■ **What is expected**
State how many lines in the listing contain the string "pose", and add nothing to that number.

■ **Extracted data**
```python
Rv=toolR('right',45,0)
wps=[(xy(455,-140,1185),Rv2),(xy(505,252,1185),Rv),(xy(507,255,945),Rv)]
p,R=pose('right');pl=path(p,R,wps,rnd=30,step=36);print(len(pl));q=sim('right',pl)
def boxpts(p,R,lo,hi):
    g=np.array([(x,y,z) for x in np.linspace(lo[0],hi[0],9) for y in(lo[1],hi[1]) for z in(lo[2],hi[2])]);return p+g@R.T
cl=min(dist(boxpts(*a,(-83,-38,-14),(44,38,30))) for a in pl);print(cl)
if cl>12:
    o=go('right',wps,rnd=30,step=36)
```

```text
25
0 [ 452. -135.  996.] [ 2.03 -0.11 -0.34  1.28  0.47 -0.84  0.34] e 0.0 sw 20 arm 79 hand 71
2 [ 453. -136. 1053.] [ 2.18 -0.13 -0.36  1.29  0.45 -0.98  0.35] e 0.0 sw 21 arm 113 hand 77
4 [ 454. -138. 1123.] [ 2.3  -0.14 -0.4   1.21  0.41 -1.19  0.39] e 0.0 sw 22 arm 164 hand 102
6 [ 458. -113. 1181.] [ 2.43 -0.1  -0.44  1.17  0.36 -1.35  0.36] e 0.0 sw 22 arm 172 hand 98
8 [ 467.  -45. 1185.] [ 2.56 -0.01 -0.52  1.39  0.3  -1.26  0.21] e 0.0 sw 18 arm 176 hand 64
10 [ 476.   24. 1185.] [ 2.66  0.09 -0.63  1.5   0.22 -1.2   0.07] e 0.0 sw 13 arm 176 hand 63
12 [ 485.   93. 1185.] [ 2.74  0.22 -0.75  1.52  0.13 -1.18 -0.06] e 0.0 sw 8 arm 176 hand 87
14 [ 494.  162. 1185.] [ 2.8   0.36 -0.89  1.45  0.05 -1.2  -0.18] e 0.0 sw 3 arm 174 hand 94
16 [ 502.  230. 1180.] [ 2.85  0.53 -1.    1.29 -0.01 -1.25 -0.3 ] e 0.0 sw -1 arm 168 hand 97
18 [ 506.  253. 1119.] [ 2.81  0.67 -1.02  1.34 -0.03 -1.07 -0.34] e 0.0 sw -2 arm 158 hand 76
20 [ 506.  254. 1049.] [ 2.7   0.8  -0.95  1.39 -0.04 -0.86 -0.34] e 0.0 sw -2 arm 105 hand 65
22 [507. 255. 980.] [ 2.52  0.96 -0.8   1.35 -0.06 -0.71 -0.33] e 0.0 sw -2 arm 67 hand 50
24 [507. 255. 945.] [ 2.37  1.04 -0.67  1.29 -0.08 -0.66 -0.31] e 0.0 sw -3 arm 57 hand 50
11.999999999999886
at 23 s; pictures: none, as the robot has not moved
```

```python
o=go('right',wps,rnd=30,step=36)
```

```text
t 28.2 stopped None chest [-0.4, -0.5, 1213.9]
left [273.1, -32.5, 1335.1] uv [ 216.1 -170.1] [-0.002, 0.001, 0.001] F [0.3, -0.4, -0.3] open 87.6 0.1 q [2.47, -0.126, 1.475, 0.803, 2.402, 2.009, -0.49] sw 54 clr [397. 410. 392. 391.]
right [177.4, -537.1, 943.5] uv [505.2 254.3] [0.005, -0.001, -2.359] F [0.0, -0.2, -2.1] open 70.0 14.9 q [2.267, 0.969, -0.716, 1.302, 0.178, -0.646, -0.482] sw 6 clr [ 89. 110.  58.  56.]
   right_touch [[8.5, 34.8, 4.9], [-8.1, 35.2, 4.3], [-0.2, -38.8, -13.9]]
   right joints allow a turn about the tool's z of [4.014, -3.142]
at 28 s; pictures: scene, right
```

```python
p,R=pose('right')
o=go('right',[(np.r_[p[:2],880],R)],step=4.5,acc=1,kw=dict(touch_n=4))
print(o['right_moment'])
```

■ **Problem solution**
2